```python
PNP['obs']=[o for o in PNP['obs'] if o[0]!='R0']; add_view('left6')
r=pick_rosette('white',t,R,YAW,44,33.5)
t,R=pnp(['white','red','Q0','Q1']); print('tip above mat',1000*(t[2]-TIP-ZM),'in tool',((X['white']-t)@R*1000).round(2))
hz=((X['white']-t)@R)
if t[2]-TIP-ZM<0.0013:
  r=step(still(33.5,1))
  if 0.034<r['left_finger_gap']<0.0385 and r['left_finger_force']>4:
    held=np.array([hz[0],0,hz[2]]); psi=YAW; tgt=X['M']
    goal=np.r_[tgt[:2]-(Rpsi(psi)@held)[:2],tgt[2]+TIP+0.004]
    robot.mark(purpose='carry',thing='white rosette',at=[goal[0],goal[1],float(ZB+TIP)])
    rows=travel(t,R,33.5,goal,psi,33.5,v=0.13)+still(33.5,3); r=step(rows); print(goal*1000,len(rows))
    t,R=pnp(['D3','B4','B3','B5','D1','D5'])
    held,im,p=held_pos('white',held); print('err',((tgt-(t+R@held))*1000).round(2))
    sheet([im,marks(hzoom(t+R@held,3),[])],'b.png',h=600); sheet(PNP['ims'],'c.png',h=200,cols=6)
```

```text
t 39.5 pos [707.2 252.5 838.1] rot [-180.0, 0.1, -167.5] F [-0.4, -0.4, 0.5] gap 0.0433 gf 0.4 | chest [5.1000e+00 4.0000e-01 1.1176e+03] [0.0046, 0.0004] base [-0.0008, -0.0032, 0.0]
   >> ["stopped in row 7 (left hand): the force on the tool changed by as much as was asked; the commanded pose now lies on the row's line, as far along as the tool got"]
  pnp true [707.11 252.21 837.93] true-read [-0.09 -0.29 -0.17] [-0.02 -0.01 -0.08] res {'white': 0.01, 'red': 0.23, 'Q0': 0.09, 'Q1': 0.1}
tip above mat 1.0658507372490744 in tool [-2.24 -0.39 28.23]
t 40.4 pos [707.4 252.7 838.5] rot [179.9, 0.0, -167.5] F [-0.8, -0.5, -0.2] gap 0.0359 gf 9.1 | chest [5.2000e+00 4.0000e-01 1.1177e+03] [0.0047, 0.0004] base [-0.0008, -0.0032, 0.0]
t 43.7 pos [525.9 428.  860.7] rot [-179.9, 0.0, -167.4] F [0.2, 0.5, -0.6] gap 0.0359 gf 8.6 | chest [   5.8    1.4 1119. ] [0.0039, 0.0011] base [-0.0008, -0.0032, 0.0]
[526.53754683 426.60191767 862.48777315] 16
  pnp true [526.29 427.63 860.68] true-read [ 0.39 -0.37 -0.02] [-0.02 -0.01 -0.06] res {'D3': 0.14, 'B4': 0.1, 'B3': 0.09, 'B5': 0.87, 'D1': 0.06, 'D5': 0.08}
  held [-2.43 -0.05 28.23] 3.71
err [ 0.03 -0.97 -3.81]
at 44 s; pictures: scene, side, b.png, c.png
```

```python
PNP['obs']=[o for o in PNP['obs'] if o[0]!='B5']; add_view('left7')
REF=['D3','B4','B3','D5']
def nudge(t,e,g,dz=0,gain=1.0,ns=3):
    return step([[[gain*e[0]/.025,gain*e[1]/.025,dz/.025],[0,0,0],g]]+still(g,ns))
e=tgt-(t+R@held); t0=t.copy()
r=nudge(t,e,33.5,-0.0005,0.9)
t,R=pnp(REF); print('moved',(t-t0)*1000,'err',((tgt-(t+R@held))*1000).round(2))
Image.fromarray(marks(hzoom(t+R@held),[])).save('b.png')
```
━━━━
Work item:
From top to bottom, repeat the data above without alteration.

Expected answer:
```python
PNP['obs']=[o for o in PNP['obs'] if o[0]!='R0']; add_view('left6')
r=pick_rosette('white',t,R,YAW,44,33.5)
t,R=pnp(['white','red','Q0','Q1']); print('tip above mat',1000*(t[2]-TIP-ZM),'in tool',((X['white']-t)@R*1000).round(2))
hz=((X['white']-t)@R)
if t[2]-TIP-ZM<0.0013:
  r=step(still(33.5,1))
  if 0.034<r['left_finger_gap']<0.0385 and r['left_finger_force']>4:
    held=np.array([hz[0],0,hz[2]]); psi=YAW; tgt=X['M']
    goal=np.r_[tgt[:2]-(Rpsi(psi)@held)[:2],tgt[2]+TIP+0.004]
    robot.mark(purpose='carry',thing='white rosette',at=[goal[0],goal[1],float(ZB+TIP)])
    rows=travel(t,R,33.5,goal,psi,33.5,v=0.13)+still(33.5,3); r=step(rows); print(goal*1000,len(rows))
    t,R=pnp(['D3','B4','B3','B5','D1','D5'])
    held,im,p=held_pos('white',held); print('err',((tgt-(t+R@held))*1000).round(2))
    sheet([im,marks(hzoom(t+R@held,3),[])],'b.png',h=600); sheet(PNP['ims'],'c.png',h=200,cols=6)
```

```text
t 39.5 pos [707.2 252.5 838.1] rot [-180.0, 0.1, -167.5] F [-0.4, -0.4, 0.5] gap 0.0433 gf 0.4 | chest [5.1000e+00 4.0000e-01 1.1176e+03] [0.0046, 0.0004] base [-0.0008, -0.0032, 0.0]
   >> ["stopped in row 7 (left hand): the force on the tool changed by as much as was asked; the commanded pose now lies on the row's line, as far along as the tool got"]
  pnp true [707.11 252.21 837.93] true-read [-0.09 -0.29 -0.17] [-0.02 -0.01 -0.08] res {'white': 0.01, 'red': 0.23, 'Q0': 0.09, 'Q1': 0.1}
tip above mat 1.0658507372490744 in tool [-2.24 -0.39 28.23]
t 40.4 pos [707.4 252.7 838.5] rot [179.9, 0.0, -167.5] F [-0.8, -0.5, -0.2] gap 0.0359 gf 9.1 | chest [5.2000e+00 4.0000e-01 1.1177e+03] [0.0047, 0.0004] base [-0.0008, -0.0032, 0.0]
t 43.7 pos [525.9 428.  860.7] rot [-179.9, 0.0, -167.4] F [0.2, 0.5, -0.6] gap 0.0359 gf 8.6 | chest [   5.8    1.4 1119. ] [0.0039, 0.0011] base [-0.0008, -0.0032, 0.0]
[526.53754683 426.60191767 862.48777315] 16
  pnp true [526.29 427.63 860.68] true-read [ 0.39 -0.37 -0.02] [-0.02 -0.01 -0.06] res {'D3': 0.14, 'B4': 0.1, 'B3': 0.09, 'B5': 0.87, 'D1': 0.06, 'D5': 0.08}
  held [-2.43 -0.05 28.23] 3.71
err [ 0.03 -0.97 -3.81]
at 44 s; pictures: scene, side, b.png, c.png
```

```python
PNP['obs']=[o for o in PNP['obs'] if o[0]!='B5']; add_view('left7')
REF=['D3','B4','B3','D5']
def nudge(t,e,g,dz=0,gain=1.0,ns=3):
    return step([[[gain*e[0]/.025,gain*e[1]/.025,dz/.025],[0,0,0],g]]+still(g,ns))
e=tgt-(t+R@held); t0=t.copy()
r=nudge(t,e,33.5,-0.0005,0.9)
t,R=pnp(REF); print('moved',(t-t0)*1000,'err',((tgt-(t+R@held))*1000).round(2))
Image.fromarray(marks(hzoom(t+R@held),[])).save('b.png')
```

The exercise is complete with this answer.